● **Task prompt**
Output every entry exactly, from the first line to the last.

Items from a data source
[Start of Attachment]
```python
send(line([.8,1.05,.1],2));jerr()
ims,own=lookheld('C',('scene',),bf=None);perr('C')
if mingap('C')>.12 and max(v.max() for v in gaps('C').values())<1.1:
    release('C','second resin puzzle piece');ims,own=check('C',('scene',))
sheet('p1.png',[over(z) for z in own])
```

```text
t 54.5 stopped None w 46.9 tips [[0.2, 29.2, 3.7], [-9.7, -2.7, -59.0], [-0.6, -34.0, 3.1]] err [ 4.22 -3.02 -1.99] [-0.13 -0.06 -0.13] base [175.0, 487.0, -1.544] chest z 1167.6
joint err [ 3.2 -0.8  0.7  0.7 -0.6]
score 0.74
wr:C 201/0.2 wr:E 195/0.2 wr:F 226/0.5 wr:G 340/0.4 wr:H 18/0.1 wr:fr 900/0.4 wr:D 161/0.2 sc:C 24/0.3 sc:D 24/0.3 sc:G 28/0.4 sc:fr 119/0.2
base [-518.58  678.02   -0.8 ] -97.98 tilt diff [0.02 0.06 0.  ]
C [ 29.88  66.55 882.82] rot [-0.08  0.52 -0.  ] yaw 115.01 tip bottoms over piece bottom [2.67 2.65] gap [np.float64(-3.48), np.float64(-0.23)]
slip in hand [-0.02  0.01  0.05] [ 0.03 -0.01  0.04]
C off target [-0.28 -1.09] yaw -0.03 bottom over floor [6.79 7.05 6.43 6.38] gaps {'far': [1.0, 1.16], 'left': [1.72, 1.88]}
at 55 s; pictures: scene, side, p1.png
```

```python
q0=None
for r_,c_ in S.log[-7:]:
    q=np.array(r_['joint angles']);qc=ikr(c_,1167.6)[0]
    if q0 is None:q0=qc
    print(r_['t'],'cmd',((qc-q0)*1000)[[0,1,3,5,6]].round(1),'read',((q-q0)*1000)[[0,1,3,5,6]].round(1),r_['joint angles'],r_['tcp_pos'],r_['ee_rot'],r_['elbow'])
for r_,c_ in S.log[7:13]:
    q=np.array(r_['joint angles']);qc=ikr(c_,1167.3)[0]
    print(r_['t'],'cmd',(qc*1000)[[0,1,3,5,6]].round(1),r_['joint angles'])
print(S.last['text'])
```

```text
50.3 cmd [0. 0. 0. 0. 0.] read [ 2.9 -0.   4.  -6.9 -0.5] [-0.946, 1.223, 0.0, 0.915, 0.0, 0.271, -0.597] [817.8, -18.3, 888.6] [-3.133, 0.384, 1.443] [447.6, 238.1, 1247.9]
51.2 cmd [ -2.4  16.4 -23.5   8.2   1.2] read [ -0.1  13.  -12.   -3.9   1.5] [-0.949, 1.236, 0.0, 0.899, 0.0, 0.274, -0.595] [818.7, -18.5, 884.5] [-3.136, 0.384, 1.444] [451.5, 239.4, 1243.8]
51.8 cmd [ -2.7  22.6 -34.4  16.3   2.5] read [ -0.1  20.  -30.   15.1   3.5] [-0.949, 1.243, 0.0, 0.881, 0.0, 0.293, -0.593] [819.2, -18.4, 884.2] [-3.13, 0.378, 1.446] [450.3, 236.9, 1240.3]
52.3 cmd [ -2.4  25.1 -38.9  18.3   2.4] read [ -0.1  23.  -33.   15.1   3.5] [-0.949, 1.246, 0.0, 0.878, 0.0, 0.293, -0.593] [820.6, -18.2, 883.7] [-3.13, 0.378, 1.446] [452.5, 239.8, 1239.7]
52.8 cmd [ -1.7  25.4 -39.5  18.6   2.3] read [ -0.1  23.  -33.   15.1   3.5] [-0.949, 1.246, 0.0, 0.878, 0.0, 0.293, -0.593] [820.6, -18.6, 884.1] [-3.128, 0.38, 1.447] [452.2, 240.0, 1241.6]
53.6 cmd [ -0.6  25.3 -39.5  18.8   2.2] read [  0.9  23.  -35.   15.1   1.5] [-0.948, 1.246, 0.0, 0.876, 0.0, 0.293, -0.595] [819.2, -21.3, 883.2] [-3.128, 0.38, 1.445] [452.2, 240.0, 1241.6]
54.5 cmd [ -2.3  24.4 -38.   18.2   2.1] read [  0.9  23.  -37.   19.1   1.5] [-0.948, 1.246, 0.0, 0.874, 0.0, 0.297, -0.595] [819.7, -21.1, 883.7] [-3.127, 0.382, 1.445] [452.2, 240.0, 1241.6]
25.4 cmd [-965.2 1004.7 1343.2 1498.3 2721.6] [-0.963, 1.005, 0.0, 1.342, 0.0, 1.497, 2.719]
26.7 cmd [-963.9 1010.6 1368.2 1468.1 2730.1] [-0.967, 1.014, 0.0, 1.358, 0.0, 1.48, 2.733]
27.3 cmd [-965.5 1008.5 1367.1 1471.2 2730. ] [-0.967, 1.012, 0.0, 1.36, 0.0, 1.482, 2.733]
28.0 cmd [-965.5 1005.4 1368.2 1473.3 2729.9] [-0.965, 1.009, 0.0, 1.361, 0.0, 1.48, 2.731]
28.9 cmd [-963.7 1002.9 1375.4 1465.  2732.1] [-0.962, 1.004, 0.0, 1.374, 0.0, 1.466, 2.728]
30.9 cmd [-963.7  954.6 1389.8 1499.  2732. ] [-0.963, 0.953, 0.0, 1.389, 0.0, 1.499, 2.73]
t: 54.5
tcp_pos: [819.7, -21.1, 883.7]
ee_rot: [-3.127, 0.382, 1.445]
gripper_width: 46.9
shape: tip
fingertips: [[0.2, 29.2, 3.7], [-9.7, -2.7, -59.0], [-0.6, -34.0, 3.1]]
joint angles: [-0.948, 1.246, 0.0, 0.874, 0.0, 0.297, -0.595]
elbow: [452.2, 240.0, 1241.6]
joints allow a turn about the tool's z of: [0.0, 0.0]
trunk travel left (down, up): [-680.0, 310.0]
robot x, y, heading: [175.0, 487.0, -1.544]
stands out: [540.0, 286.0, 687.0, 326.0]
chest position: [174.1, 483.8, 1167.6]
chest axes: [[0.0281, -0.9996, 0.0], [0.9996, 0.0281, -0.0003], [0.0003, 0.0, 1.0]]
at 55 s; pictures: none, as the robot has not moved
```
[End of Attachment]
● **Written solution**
```python
send(line([.8,1.05,.1],2));jerr()
ims,own=lookheld('C',('scene',),bf=None);perr('C')
if mingap('C')>.12 and max(v.max() for v in gaps('C').values())<1.1:
    release('C','second resin puzzle piece');ims,own=check('C',('scene',))
sheet('p1.png',[over(z) for z in own])
```

```text
t 54.5 stopped None w 46.9 tips [[0.2, 29.2, 3.7], [-9.7, -2.7, -59.0], [-0.6, -34.0, 3.1]] err [ 4.22 -3.02 -1.99] [-0.13 -0.06 -0.13] base [175.0, 487.0, -1.544] chest z 1167.6
joint err [ 3.2 -0.8  0.7  0.7 -0.6]
score 0.74
wr:C 201/0.2 wr:E 195/0.2 wr:F 226/0.5 wr:G 340/0.4 wr:H 18/0.1 wr:fr 900/0.4 wr:D 161/0.2 sc:C 24/0.3 sc:D 24/0.3 sc:G 28/0.4 sc:fr 119/0.2
base [-518.58  678.02   -0.8 ] -97.98 tilt diff [0.02 0.06 0.  ]
C [ 29.88  66.55 882.82] rot [-0.08  0.52 -0.  ] yaw 115.01 tip bottoms over piece bottom [2.67 2.65] gap [np.float64(-3.48), np.float64(-0.23)]
slip in hand [-0.02  0.01  0.05] [ 0.03 -0.01  0.04]
C off target [-0.28 -1.09] yaw -0.03 bottom over floor [6.79 7.05 6.43 6.38] gaps {'far': [1.0, 1.16], 'left': [1.72, 1.88]}
at 55 s; pictures: scene, side, p1.png
```

```python
q0=None
for r_,c_ in S.log[-7:]:
    q=np.array(r_['joint angles']);qc=ikr(c_,1167.6)[0]
    if q0 is None:q0=qc
    print(r_['t'],'cmd',((qc-q0)*1000)[[0,1,3,5,6]].round(1),'read',((q-q0)*1000)[[0,1,3,5,6]].round(1),r_['joint angles'],r_['tcp_pos'],r_['ee_rot'],r_['elbow'])
for r_,c_ in S.log[7:13]:
    q=np.array(r_['joint angles']);qc=ikr(c_,1167.3)[0]
    print(r_['t'],'cmd',(qc*1000)[[0,1,3,5,6]].round(1),r_['joint angles'])
print(S.last['text'])
```

```text
50.3 cmd [0. 0. 0. 0. 0.] read [ 2.9 -0.   4.  -6.9 -0.5] [-0.946, 1.223, 0.0, 0.915, 0.0, 0.271, -0.597] [817.8, -18.3, 888.6] [-3.133, 0.384, 1.443] [447.6, 238.1, 1247.9]
51.2 cmd [ -2.4  16.4 -23.5   8.2   1.2] read [ -0.1  13.  -12.   -3.9   1.5] [-0.949, 1.236, 0.0, 0.899, 0.0, 0.274, -0.595] [818.7, -18.5, 884.5] [-3.136, 0.384, 1.444] [451.5, 239.4, 1243.8]
51.8 cmd [ -2.7  22.6 -34.4  16.3   2.5] read [ -0.1  20.  -30.   15.1   3.5] [-0.949, 1.243, 0.0, 0.881, 0.0, 0.293, -0.593] [819.2, -18.4, 884.2] [-3.13, 0.378, 1.446] [450.3, 236.9, 1240.3]
52.3 cmd [ -2.4  25.1 -38.9  18.3   2.4] read [ -0.1  23.  -33.   15.1   3.5] [-0.949, 1.246, 0.0, 0.878, 0.0, 0.293, -0.593] [820.6, -18.2, 883.7] [-3.13, 0.378, 1.446] [452.5, 239.8, 1239.7]
52.8 cmd [ -1.7  25.4 -39.5  18.6   2.3] read [ -0.1  23.  -33.   15.1   3.5] [-0.949, 1.246, 0.0, 0.878, 0.0, 0.293, -0.593] [820.6, -18.6, 884.1] [-3.128, 0.38, 1.447] [452.2, 240.0, 1241.6]
53.6 cmd [ -0.6  25.3 -39.5  18.8   2.2] read [  0.9  23.  -35.   15.1   1.5] [-0.948, 1.246, 0.0, 0.876, 0.0, 0.293, -0.595] [819.2, -21.3, 883.2] [-3.128, 0.38, 1.445] [452.2, 240.0, 1241.6]
54.5 cmd [ -2.3  24.4 -38.   18.2   2.1] read [  0.9  23.  -37.   19.1   1.5] [-0.948, 1.246, 0.0, 0.874, 0.0, 0.297, -0.595] [819.7, -21.1, 883.7] [-3.127, 0.382, 1.445] [452.2, 240.0, 1241.6]
25.4 cmd [-965.2 1004.7 1343.2 1498.3 2721.6] [-0.963, 1.005, 0.0, 1.342, 0.0, 1.497, 2.719]
26.7 cmd [-963.9 1010.6 1368.2 1468.1 2730.1] [-0.967, 1.014, 0.0, 1.358, 0.0, 1.48, 2.733]
27.3 cmd [-965.5 1008.5 1367.1 1471.2 2730. ] [-0.967, 1.012, 0.0, 1.36, 0.0, 1.482, 2.733]
28.0 cmd [-965.5 1005.4 1368.2 1473.3 2729.9] [-0.965, 1.009, 0.0, 1.361, 0.0, 1.48, 2.731]
28.9 cmd [-963.7 1002.9 1375.4 1465.  2732.1] [-0.962, 1.004, 0.0, 1.374, 0.0, 1.466, 2.728]
30.9 cmd [-963.7  954.6 1389.8 1499.  2732. ] [-0.963, 0.953, 0.0, 1.389, 0.0, 1.499, 2.73]
t: 54.5
tcp_pos: [819.7, -21.1, 883.7]
ee_rot: [-3.127, 0.382, 1.445]
gripper_width: 46.9
shape: tip
fingertips: [[0.2, 29.2, 3.7], [-9.7, -2.7, -59.0], [-0.6, -34.0, 3.1]]
joint angles: [-0.948, 1.246, 0.0, 0.874, 0.0, 0.297, -0.595]
elbow: [452.2, 240.0, 1241.6]
joints allow a turn about the tool's z of: [0.0, 0.0]
trunk travel left (down, up): [-680.0, 310.0]
robot x, y, heading: [175.0, 487.0, -1.544]
stands out: [540.0, 286.0, 687.0, 326.0]
chest position: [174.1, 483.8, 1167.6]
chest axes: [[0.0281, -0.9996, 0.0], [0.9996, 0.0281, -0.0003], [0.0003, 0.0, 1.0]]
at 55 s; pictures: none, as the robot has not moved
```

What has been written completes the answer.